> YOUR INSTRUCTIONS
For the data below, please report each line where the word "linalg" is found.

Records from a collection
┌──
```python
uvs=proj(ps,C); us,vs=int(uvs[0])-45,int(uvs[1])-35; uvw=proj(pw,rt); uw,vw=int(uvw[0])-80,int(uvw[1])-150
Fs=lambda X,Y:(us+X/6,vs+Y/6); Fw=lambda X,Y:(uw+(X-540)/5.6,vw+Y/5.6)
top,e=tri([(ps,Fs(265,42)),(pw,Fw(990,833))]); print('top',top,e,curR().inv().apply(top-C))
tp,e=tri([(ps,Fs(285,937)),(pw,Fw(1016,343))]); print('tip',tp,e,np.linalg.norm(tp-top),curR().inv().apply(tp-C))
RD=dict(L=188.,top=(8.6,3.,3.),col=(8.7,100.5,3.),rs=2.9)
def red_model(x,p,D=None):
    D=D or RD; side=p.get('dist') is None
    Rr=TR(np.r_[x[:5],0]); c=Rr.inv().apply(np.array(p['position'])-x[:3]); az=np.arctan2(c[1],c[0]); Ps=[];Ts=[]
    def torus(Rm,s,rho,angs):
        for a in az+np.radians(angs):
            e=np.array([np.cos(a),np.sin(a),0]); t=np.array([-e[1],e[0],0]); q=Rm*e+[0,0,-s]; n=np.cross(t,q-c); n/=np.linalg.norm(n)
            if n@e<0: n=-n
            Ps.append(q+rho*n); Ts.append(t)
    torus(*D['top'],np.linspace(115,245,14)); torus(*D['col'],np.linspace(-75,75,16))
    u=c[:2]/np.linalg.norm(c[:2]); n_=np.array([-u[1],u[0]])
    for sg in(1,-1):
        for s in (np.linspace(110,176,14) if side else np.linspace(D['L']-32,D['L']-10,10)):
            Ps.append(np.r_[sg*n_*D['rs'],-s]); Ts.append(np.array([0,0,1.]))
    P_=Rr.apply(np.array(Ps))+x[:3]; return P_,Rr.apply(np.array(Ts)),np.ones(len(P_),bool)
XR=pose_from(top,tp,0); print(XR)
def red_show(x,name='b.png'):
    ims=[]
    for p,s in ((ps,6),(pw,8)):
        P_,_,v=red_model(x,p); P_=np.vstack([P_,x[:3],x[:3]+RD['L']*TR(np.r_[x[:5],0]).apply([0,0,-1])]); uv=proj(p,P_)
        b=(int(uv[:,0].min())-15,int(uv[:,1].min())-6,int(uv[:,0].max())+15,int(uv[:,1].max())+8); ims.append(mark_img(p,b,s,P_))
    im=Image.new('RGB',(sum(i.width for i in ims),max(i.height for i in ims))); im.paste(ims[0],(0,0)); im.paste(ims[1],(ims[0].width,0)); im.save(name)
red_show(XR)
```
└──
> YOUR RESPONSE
tp,e=tri([(ps,Fs(285,937)),(pw,Fw(1016,343))]); print('tip',tp,e,np.linalg.norm(tp-top),curR().inv().apply(tp-C))
            e=np.array([np.cos(a),np.sin(a),0]); t=np.array([-e[1],e[0],0]); q=Rm*e+[0,0,-s]; n=np.cross(t,q-c); n/=np.linalg.norm(n)
    u=c[:2]/np.linalg.norm(c[:2]); n_=np.array([-u[1],u[0]])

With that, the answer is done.